There are several mysteries in this latest book in Elly Griffith’s Ruth Galloway series, both professional and personal. Ruth is called in to excavate human remains discovered by a roadworks crew, in the evocatively named Tombland area of Norwich. This alerts her to Augustine Seward’s House, close to the cathedral and rumoured home of the Grey Lady – a young girl locked into the house during the plague with her sick parents in order to stop them spreading the virus. Plague sufferers were often barricaded into their homes, but rumours suggest that this young girl was alive long after her parents death and had tried to eat them when she was starving. Another grim discovery is the death of an older woman, found by her cleaner after taking an overdose in her bedroom. A prior case had already caught DI Nelson’s eye because he couldn’t understand why someone suicidal, would put their ready meal in the microwave first. This latest death adds to Nelson’s suspicions, because the cleaner is convinced she had to unlock the room, from the outside. There is also a personal mystery for Ruth, who is clearing out her mother’s things. Her widowed dad has remarried and after several years leaving things as they were, his new wife would like to redecorate their home. It falls to Ruth to sort her clothes and belongings. She finds a box of photographs and is shocked to find a picture of her own cottage – a place her mother never really warmed to. Written on the back is Dawn, 1963, a full four years before Ruth was born.

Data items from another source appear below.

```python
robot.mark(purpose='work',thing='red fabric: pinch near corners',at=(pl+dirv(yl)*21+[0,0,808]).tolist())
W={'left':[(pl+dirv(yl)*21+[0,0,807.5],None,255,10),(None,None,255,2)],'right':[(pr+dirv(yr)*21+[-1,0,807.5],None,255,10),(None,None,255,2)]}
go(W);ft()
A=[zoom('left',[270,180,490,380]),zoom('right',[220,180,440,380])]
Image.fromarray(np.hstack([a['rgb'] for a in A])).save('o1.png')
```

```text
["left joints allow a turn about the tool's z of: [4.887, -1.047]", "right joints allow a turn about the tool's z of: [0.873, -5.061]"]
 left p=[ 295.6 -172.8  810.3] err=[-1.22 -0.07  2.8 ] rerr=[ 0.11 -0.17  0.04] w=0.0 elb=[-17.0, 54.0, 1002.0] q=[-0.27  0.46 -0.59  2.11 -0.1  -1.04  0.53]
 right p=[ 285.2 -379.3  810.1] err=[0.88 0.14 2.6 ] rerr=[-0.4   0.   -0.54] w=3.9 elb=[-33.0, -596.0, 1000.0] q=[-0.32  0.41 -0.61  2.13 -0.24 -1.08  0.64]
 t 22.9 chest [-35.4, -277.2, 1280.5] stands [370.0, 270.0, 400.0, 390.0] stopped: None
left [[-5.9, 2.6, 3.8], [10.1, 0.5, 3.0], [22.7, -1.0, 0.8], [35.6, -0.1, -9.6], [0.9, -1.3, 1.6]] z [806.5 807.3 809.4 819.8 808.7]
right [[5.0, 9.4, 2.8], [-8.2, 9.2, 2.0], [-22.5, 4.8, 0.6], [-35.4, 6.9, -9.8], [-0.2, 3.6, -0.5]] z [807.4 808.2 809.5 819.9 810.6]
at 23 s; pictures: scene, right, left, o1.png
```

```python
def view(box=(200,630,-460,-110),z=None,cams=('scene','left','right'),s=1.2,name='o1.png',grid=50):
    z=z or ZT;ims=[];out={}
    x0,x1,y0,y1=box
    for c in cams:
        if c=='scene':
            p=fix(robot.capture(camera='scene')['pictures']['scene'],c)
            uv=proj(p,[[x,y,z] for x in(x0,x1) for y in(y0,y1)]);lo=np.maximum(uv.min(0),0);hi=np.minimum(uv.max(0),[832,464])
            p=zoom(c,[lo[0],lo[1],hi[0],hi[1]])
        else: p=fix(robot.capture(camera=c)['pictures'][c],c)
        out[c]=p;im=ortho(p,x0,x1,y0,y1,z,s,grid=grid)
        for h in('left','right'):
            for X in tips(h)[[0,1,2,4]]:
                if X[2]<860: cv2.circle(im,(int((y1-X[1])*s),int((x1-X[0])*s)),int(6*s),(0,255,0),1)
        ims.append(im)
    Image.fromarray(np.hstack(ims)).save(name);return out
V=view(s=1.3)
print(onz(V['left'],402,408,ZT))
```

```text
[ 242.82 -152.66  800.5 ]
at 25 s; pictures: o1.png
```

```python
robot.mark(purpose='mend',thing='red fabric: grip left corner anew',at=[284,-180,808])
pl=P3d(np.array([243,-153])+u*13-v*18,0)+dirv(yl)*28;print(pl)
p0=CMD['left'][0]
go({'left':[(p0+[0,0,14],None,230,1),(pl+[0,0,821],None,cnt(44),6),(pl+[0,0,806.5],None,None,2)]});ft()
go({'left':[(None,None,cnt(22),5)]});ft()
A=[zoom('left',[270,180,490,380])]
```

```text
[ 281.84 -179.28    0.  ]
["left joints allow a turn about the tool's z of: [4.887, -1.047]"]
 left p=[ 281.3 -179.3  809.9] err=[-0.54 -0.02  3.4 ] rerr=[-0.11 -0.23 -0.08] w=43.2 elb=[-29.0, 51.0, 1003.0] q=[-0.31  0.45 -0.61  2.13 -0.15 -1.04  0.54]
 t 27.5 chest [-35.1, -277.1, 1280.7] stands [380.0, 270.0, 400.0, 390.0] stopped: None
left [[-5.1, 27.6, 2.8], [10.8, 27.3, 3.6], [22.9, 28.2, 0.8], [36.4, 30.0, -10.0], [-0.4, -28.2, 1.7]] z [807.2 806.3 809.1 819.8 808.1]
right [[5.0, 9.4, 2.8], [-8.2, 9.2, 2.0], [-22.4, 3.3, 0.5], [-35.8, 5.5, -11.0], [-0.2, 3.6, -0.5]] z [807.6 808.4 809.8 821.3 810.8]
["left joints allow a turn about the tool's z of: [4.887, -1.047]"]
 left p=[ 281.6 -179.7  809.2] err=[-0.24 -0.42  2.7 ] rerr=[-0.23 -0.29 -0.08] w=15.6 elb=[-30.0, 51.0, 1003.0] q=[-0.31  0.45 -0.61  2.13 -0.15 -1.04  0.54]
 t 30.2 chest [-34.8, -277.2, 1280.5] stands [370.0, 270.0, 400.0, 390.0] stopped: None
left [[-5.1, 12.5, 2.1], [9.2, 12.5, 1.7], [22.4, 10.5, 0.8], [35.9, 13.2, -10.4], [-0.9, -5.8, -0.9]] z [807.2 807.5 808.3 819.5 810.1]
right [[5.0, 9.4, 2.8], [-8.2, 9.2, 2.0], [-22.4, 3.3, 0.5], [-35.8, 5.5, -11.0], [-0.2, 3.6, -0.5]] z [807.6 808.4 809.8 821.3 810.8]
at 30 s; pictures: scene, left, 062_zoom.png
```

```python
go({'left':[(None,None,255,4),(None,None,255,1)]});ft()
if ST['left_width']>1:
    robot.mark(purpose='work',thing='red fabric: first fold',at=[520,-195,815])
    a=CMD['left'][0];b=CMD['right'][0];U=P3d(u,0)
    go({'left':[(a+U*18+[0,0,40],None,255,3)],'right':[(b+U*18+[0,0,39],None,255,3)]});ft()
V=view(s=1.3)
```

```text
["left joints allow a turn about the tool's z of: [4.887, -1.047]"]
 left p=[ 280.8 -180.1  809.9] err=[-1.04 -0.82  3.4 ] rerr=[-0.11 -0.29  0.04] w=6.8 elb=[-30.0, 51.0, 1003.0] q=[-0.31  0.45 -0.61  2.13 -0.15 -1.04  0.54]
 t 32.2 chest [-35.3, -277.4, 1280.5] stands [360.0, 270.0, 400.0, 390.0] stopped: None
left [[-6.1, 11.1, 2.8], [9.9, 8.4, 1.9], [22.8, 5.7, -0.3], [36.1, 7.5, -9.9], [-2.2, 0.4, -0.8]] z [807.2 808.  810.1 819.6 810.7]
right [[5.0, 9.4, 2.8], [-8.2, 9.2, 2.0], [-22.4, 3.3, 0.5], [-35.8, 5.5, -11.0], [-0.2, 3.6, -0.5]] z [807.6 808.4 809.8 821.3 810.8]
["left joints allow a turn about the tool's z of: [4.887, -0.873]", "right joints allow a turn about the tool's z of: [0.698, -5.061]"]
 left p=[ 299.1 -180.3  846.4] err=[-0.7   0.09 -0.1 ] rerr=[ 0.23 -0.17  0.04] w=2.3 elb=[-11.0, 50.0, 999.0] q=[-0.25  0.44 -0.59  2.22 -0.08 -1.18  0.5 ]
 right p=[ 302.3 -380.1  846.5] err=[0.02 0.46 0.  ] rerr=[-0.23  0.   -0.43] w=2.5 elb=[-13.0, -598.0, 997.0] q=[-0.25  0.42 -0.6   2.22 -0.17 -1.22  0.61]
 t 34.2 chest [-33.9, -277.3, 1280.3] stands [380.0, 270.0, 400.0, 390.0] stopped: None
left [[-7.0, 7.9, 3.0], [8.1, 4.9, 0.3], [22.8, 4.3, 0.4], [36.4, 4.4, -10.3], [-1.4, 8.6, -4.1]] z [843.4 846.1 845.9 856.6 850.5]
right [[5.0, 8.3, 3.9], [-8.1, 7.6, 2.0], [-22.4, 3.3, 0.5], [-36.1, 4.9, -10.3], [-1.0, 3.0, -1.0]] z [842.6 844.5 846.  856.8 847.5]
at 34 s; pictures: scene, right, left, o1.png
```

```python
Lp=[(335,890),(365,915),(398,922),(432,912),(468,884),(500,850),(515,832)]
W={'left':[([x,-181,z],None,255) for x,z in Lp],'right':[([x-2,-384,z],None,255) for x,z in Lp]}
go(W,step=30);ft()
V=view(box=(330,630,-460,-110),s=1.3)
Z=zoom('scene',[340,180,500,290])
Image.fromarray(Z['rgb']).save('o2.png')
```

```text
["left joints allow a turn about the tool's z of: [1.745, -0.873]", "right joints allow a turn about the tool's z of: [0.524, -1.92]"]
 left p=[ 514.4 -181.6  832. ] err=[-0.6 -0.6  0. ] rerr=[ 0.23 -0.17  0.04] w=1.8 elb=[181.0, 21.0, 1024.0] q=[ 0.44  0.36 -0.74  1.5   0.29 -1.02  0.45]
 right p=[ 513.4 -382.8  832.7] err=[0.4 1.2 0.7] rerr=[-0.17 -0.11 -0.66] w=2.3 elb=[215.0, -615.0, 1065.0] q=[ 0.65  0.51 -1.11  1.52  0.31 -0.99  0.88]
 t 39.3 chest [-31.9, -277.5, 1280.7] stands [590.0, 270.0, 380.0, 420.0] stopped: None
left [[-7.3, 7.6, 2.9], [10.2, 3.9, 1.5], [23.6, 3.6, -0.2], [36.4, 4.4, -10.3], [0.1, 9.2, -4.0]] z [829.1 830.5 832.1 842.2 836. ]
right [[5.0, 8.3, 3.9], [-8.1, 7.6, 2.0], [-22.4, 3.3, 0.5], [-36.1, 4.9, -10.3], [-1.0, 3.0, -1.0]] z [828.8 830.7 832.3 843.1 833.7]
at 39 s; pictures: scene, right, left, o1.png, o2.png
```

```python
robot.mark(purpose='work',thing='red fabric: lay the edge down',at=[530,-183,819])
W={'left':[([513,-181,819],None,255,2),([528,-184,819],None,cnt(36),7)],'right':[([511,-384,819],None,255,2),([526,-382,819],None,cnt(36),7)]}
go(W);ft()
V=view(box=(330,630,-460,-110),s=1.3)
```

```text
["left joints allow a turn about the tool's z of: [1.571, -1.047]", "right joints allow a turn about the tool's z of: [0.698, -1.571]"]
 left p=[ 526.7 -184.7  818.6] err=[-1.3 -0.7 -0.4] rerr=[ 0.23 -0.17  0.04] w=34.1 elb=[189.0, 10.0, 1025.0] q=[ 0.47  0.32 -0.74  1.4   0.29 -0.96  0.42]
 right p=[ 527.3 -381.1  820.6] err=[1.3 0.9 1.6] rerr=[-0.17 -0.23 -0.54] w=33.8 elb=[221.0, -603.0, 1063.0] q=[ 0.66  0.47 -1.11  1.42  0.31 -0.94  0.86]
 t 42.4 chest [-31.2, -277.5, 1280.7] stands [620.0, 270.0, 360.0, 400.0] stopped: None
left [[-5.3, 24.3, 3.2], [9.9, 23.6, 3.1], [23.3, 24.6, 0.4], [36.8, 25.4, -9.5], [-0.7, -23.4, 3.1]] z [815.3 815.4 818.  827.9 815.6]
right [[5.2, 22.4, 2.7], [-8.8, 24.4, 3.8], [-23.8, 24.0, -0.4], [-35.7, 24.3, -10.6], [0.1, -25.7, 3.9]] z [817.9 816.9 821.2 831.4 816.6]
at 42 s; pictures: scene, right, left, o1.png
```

Why would her mother have kept this and why did she never share that she’d been there?

The pandemic is woven so well into the story and Griffiths really captures the disbelief, mental struggles and frustrations of trying to live in this strange time. It was interesting to see characters who are so familiar to us, reacting to something we’ve all lived through. Nelson is sceptical at first, but a few weeks later as wife Michelle ends up locked down with her parents in Blackpool, will he cope with living alone? Ruth takes lockdown in her stride, trying to juggle home schooling, lectures via Zoom and supporting her students. Griffiths weaves in the story of those students who haven’t been able to go home and are isolated in halls of residence, including one young man who is very interested in Dr. Galloway. Judy is as practical as ever, but surely this is the sort of crisis her partner Cathbad is ready for? Druid, wizard and all round mystical being, Cathbad is teaching yoga in the morning and has a pantry ready for any crisis. I felt quite tense though, waiting to see how COVID would affect these characters I love and worrying for them. Nelson’s team are struggling to investigate their case with the restrictions in lockdown, but the case is still fascinating with a lot of red herrings to muddy the waters. I loved how this mystery really looks at mental health and how difficult life events can leave us vulnerable to those who would prey on us. All the possible victims are women, live alone and have faced difficulties in life such as the loss of a partner. It also seems that all have been to weight loss groups, but is that a clue or a sad indication of the modern pressures of being a woman?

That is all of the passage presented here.